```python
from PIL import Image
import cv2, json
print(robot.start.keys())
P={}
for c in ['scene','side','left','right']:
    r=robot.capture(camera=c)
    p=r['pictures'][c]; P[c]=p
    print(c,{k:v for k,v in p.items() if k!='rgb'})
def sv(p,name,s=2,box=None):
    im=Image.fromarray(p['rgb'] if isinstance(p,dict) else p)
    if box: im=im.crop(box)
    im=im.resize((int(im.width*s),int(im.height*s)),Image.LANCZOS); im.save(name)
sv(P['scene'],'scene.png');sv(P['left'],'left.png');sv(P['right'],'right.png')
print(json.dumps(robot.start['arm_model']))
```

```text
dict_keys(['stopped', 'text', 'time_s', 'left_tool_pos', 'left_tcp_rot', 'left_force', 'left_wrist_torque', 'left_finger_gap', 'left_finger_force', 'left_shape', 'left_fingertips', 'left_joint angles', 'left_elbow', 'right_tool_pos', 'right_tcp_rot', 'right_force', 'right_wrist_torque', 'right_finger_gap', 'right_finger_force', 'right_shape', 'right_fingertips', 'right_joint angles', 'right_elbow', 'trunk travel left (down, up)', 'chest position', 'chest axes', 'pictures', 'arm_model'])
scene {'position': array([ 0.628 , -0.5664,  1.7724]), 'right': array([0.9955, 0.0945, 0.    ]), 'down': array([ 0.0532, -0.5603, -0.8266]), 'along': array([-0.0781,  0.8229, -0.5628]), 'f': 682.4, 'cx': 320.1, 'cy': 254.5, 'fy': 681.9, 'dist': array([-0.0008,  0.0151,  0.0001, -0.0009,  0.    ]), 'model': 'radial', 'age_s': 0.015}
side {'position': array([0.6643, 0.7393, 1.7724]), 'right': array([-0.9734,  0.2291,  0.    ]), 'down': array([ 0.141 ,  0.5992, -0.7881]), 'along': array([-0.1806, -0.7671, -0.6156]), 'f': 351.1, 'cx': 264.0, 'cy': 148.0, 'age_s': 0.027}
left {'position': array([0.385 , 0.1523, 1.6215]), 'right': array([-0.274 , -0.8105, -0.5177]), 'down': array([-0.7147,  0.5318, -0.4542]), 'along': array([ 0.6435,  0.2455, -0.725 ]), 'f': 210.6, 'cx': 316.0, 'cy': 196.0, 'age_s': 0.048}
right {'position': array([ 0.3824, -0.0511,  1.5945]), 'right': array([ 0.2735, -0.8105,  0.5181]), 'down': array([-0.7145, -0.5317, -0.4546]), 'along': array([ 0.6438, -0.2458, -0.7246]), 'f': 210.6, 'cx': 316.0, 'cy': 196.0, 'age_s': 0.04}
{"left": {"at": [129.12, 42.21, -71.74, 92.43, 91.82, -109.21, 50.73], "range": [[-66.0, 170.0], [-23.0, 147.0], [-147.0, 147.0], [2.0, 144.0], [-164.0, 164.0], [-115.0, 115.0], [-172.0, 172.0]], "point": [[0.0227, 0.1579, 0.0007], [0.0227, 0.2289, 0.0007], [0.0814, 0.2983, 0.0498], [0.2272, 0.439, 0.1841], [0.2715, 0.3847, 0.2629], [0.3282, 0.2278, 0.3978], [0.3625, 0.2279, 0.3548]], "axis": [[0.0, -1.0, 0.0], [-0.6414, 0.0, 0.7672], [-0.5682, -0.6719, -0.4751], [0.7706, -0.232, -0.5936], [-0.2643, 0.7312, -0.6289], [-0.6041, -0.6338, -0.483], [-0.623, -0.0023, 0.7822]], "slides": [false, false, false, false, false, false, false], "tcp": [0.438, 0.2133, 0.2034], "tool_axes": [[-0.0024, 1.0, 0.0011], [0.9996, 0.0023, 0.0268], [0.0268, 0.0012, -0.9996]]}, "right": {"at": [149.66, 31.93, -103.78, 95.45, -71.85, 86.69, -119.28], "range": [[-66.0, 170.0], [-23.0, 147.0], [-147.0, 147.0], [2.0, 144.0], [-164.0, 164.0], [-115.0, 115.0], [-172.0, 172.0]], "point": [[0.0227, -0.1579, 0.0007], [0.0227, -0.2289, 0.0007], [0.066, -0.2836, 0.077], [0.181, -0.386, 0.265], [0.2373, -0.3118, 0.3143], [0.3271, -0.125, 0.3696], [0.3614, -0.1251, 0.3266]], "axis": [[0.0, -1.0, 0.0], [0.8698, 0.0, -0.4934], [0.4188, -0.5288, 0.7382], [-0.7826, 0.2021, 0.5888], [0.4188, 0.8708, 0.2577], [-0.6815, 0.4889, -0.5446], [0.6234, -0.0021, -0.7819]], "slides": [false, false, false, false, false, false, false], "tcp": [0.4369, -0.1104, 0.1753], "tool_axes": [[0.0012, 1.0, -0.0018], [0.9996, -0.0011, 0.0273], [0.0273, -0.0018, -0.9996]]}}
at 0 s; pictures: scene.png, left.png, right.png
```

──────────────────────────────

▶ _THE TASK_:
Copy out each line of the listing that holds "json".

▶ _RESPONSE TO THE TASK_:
import cv2, json
print(json.dumps(robot.start['arm_model']))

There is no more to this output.